O senhor começou a publicar ainda jovem, com “Ária de bolso” (1971). Que inquietações ou motivações o levaram à poesia e como o senhor vê hoje esse primeiro livro?
A motivação é o escritor pensar, nem sempre com razão, que tem algo a contribuir para a literatura de seu tempo. Reeditei algumas vezes esse livro de estreia, em versões cada vez mais reduzidas. Era um livro que apontava em várias direções, do medievalismo à poesia concreta. Algumas delas eu segui, a maioria abandonei.
Sua obra crítica sobre João Cabral de Melo Neto é amplamente reconhecida. O que mais lhe fascina na construção poética de Cabral e como essa admiração moldou sua própria escrita?
Tenho em comum com o poeta a atenção obsessiva na construção do texto, mas com encaminhamentos bem diferentes. Costumo dizer que estudei muito Cabral para, como criador, compreender em minúcias tudo aquilo que não devo fazer, pois já foi admiravelmente feito por ele.
Como o senhor equilibra o papel de poeta e crítico? Essas duas facetas se complementam ou, por vezes, entram em conflito?
Ambos se correspondem sem maior conflito, na medida em que exerço vigilância crítica severa na minha poesia, e tento injetar algum sopro poético em meu ensaísmo.
Durante décadas, o senhor foi professor titular de Literatura Brasileira na UFRJ. Que desafios e alegrias marcaram sua trajetória docente?
O desafio foi incorporar a poesia à cesta básica de cultura de meus alunos, não sei com que grau de sucesso. Mas empenho e entusiasmo não faltaram, creio.
Desde sua eleição para a ABL em 2004, como avalia o papel da Academia na preservação e difusão da literatura brasileira contemporânea?
A Academia exerce papel extraordinário não só na preservação de nossa memória cultural, como também na abertura a questões da contemporaneidade. Pena que seja pouco, e às vezes equivocadamente, conhecida, frente ao tesouro de informações disponível no seu site, http://www.academia.org.br.
Sua poesia dialoga com a tradição sem deixar de ser contemporânea. Como o senhor encara a tensão entre o clássico e o moderno no fazer poético?
Dialogo com os clássicos não para repeti-los – às vezes, a tonalidade desse discurso é irônica. Desconhecê-los pode levar à repetição involuntária; não me parece que a ignorância tenha produzido muita coisa relevante em termos de poesia.

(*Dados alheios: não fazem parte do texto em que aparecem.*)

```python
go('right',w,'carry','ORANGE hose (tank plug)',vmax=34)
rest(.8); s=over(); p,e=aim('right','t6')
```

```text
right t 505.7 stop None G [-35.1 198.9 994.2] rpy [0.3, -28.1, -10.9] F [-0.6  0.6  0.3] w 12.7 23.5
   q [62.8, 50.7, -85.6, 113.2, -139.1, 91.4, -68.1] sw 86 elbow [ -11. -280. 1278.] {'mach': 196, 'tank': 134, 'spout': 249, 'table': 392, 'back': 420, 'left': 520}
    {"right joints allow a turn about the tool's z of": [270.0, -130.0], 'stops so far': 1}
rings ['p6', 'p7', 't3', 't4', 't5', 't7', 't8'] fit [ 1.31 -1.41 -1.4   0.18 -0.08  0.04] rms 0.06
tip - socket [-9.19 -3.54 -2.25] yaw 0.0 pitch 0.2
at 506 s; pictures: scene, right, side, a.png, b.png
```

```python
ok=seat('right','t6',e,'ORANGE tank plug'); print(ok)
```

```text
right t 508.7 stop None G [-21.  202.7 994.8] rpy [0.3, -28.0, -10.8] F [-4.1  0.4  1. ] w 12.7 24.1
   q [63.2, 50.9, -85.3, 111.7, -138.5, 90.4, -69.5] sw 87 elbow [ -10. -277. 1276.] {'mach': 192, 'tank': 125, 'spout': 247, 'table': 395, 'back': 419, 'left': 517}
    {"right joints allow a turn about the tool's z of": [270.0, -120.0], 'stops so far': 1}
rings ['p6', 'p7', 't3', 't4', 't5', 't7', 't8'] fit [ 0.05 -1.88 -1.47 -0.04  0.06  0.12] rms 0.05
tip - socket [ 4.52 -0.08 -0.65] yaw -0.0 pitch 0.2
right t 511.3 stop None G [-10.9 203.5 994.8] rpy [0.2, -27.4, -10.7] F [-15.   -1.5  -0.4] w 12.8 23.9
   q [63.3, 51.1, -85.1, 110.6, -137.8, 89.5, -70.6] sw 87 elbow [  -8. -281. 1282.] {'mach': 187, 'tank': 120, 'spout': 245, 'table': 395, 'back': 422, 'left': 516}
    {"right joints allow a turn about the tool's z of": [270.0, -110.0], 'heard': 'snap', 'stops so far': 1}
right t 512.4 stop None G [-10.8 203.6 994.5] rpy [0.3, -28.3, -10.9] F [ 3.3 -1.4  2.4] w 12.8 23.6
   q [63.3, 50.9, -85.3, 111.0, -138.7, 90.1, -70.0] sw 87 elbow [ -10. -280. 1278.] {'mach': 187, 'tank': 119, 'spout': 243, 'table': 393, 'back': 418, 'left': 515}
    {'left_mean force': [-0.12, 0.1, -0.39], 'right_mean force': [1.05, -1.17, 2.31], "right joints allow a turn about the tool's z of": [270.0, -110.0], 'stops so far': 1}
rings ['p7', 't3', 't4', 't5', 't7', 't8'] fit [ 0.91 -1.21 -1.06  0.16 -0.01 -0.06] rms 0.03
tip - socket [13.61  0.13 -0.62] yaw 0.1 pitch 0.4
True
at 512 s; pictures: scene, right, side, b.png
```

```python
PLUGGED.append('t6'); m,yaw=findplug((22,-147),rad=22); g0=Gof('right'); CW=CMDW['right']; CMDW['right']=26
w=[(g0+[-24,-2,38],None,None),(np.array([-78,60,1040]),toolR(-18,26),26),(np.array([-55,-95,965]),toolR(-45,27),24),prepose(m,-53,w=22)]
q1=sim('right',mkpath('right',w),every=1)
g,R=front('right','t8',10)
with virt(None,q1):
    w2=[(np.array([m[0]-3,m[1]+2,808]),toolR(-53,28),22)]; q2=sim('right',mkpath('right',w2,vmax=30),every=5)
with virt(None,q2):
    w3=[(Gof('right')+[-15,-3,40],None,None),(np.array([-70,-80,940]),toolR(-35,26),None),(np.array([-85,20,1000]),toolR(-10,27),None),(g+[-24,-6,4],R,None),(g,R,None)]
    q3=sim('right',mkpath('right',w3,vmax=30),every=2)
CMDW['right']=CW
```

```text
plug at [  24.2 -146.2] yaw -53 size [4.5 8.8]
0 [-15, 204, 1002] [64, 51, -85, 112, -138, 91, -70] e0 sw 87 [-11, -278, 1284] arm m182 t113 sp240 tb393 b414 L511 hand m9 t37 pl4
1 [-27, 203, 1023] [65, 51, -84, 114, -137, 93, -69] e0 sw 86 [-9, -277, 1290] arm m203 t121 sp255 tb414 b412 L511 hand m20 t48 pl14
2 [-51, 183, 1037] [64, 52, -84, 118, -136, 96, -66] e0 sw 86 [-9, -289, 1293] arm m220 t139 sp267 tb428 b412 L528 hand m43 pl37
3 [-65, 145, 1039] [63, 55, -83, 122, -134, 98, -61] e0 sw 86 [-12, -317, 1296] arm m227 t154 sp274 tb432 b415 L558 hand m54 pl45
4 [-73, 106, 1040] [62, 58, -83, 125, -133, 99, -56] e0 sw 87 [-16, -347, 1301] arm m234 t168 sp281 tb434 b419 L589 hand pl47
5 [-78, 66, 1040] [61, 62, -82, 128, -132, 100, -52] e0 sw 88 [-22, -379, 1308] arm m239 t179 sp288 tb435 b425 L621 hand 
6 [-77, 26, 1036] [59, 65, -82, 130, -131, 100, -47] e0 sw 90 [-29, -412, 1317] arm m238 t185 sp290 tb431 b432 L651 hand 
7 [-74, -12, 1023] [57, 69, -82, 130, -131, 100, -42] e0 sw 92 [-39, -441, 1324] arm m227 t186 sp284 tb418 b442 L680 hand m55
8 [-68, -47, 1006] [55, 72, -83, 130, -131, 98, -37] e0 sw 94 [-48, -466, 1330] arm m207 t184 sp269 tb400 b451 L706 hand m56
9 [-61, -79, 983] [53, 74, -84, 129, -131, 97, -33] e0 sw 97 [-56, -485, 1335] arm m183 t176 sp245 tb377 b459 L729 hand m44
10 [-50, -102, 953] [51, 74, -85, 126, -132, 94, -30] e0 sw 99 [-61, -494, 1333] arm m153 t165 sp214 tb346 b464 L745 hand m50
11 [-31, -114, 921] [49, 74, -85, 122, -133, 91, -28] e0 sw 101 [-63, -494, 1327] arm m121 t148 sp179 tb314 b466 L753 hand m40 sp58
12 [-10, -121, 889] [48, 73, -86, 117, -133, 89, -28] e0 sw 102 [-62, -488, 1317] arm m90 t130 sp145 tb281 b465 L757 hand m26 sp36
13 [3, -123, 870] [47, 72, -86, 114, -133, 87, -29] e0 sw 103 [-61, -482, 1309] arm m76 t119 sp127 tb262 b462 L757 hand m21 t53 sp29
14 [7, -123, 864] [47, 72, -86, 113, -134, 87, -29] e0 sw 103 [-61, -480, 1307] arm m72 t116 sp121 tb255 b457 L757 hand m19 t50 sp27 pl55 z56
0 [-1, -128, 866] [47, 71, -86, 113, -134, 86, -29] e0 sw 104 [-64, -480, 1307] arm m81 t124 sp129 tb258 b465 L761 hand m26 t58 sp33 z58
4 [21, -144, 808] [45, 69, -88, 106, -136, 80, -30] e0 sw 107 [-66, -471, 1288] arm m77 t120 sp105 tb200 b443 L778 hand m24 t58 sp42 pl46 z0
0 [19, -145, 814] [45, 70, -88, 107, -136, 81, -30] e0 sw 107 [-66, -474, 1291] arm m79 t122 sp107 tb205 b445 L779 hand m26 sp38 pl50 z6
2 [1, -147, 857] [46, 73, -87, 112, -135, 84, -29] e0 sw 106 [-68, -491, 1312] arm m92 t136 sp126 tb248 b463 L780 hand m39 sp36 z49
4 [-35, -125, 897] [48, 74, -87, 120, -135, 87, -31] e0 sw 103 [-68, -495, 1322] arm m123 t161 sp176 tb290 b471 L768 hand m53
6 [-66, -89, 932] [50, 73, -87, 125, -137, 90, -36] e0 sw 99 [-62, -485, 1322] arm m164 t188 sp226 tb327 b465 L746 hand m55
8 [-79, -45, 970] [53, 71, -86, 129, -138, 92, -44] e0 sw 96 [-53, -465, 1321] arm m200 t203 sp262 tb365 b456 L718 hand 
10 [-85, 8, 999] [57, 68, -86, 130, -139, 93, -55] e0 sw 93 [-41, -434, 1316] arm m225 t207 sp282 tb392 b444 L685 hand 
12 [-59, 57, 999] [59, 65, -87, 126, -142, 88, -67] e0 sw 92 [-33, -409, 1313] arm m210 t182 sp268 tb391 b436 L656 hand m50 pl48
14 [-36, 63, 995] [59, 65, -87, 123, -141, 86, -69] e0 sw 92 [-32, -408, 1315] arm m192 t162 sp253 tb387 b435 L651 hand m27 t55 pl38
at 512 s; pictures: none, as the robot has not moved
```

Como avalia o espaço atual da crítica literária no Brasil, sobretudo em tempos de redes sociais e consumo rápido de conteúdo?
Muita leitura rápida para leitores velozes. Mais releases do que crítica.
O senhor poderia compartilhar conosco quais são os seus projetos literários em andamento, seja na poesia, na crítica ou em outras áreas?
Gavetas praticamente vazias com a publicação simultânea, pela Editora da UNESP, de Papéis de prosa – Machado & mais e Papéis de poesia II. Agora, pretendo me dedicar a um novo livro de poemas – o anterior é de 2017 – e continuar trabalhando na coordenação de projetos da Academia Brasileira de Letras.
Que mensagem deixaria aos leitores que desejam se aproximar mais da literatura? E como os interessados podem acompanhar sua produção e atividades?
Não esquecer o que disse Mallarmé: “Tudo no mundo existe para acabar num livro”. Acrescento: não só para acabar, mas para renascer. Quanto à minha produção, dou notícias na rede social em que sou bastante ativo, o Facebook. Alguns queridos alunos criaram o grupo Secchin Poeta e Professor.
Entre lembranças, reflexões e novos planos, fica claro que sua relação com a literatura continua pulsante e generosa. Seja na poesia, na crítica ou na docência, sua obra convida leitores a pensar, dialogar e descobrir novos caminhos nas palavras. Afinal, como ele mesmo lembra, a literatura não se encerra em um livro: renasce sempre que alguém abre suas páginas.